Friday, April 27, 2018

Thermodynamics: Earth Energy Budget


Thanks to recent meet-ups with Terry Bristol, I've been diving more deeply into the history behind thermodynamics than ever before. He's steeped in the stuff way more than I'll ever be though, as he's been combing the Carnots, Maupertuis , for the beginnings of quantum mechanics.  The link is through the Principle of Least Action.

The concept of "waste energy" or "energy no longer available to do work" is what gets us some focus. When did this idea arise and how does it relate to "entropy" in grammatical English, equation-free?

The picture of the Earth energy budget I'm getting, from many sources superimposed, is of higher food-like frequencies coming directly from fusion (the uphill battle to heavier elements), and lower elimination-like frequencies boiling off, evaporating back into space (metaphorically speaking).

Earth can't afford to impound wattage at a significantly higher rate than it discharges.  This would mean a growing disequilibrium and stresses beyond what we measure, climate change notwithstanding. In some grand calculus, well-illustrated using Markov diagrams, the total in equals the total out.

You probably see how these core concepts all relate.  There's a sense in which Earthian "muscle mass" is increasing in the form of humans and their cities.  Leaving aside any judgement on what specifically constitutes healthy growth, there's an energy price to pay for everything physical.  So if the "muscle mass" is growing, is this reflective of some net income?

Information theory enters in, as a human organism is nothing more than rearranged atoms mostly already present in the ecosystem.  Some new material falls in from space every day, just as ionized particles leak away.  Very slow changes in total mass, spin rate, surface temperature, gas makeup, are the focus of many astronomers today, with respect to the other planets.

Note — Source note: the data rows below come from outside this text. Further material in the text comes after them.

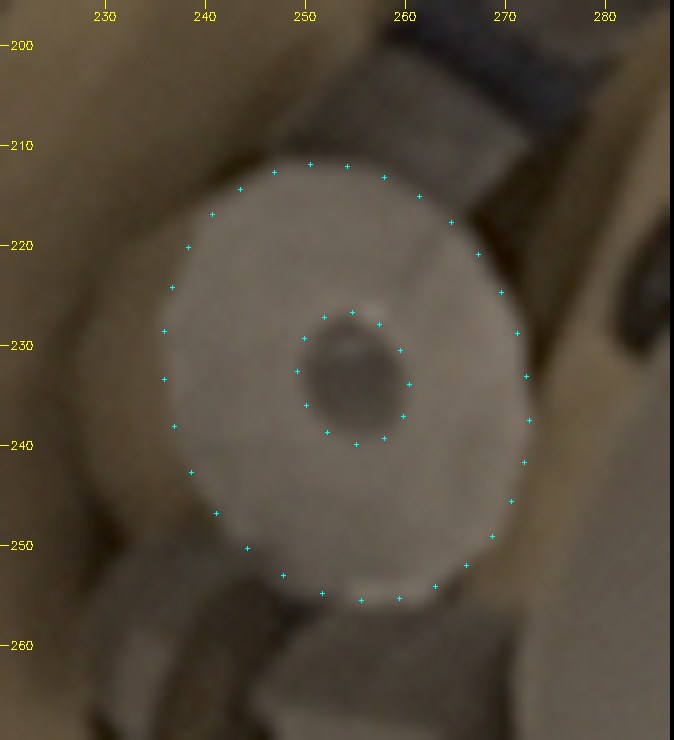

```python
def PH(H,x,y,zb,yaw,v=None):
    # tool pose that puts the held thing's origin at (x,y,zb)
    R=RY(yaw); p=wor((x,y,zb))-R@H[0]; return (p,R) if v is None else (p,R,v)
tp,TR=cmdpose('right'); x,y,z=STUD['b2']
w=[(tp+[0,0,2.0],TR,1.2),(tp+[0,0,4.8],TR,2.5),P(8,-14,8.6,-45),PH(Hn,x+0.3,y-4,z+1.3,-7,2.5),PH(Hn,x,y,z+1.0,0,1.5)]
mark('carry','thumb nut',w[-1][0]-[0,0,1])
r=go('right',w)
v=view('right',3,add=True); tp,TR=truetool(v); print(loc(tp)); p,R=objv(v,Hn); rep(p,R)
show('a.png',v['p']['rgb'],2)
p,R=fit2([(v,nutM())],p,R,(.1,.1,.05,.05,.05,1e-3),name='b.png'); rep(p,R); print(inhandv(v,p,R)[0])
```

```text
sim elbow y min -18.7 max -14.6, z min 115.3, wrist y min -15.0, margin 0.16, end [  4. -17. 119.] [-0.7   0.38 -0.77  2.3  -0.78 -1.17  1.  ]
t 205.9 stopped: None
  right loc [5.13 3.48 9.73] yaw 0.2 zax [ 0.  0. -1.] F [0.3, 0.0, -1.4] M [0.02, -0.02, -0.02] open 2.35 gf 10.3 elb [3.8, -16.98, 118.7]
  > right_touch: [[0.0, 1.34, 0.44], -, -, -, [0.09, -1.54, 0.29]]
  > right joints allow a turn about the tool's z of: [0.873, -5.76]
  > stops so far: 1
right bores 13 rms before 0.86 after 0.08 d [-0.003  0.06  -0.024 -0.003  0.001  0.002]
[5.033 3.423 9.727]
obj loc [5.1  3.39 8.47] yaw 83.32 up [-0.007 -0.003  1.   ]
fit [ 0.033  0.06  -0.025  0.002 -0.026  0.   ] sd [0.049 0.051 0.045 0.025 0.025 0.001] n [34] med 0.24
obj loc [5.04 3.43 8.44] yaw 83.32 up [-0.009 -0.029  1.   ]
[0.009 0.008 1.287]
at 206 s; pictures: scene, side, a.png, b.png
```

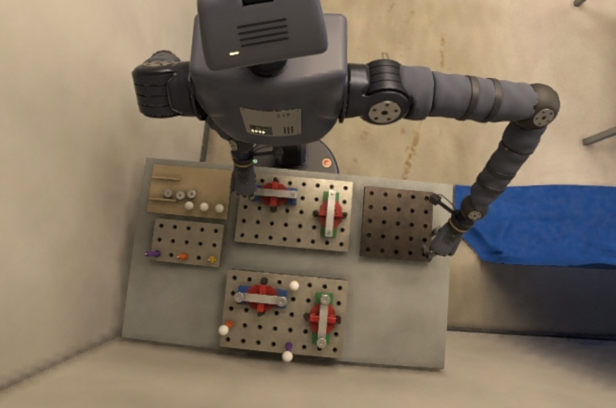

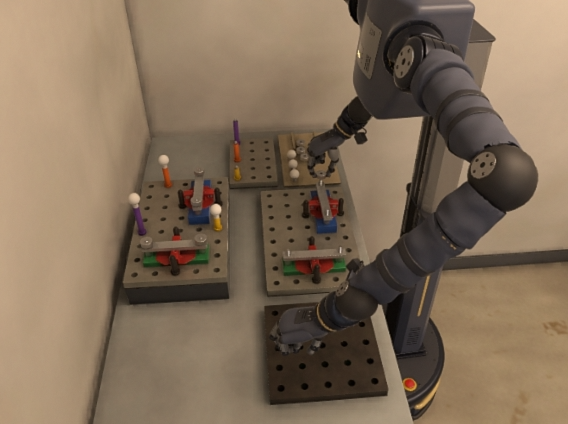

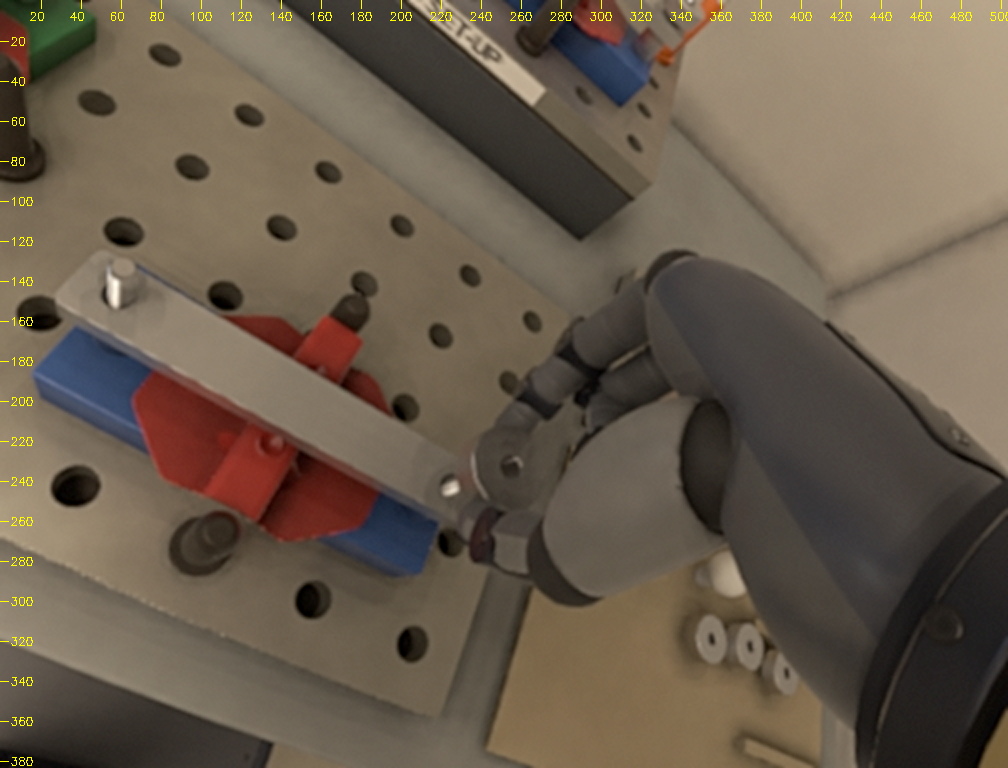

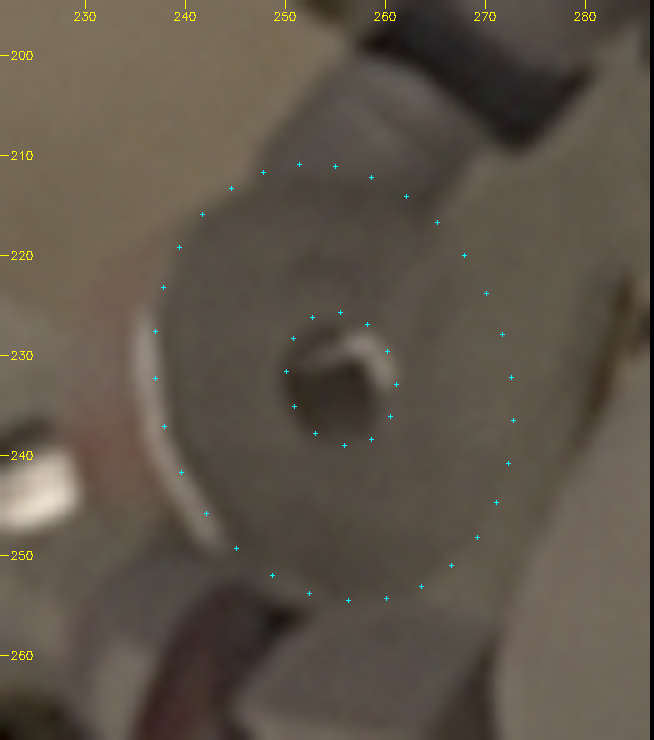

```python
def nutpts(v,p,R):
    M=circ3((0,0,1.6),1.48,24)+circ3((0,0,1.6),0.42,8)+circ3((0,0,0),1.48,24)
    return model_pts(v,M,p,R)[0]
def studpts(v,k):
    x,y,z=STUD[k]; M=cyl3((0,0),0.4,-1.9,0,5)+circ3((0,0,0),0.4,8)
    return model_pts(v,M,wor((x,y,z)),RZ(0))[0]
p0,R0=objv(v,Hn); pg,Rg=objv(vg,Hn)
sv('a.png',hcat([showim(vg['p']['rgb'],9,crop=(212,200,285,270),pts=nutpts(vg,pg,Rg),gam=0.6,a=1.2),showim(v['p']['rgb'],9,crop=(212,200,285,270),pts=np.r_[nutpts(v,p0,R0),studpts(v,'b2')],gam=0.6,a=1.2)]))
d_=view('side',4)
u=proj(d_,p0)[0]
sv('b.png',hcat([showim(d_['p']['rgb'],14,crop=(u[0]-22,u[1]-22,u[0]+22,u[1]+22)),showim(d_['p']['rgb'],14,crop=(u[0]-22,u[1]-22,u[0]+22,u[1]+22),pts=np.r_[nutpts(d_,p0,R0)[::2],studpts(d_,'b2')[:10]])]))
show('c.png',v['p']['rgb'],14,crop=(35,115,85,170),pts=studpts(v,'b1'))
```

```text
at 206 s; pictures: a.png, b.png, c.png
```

I think an average human, such as myself, will relate to the personal organism's experience of eating food, but not getting food value from waste products.  Working hard on a project and finding it returns no value, has the feeling of "wasted work" as in "this was my time down the drain".  But that's also what we call a learning experience, given the scientific mindset that feedback is always valuable.

These comforting reminders don't erase the fact that we're sensitive to "waste" as a form of energy we may produce and have too much of.  Engineers ask themselves how to optimize their time, meaning maximize useful output.

The personal credit wheels model I developed for GST consists of two pie charts, the diameter of which may be adjusted.  The charts segment ones source's of energy income versus one's investments in the future, another way of "putting it in the bank".  Walking to the grocery store to get more food is an investment of calories.  It takes work to do work, even if that work is playing games.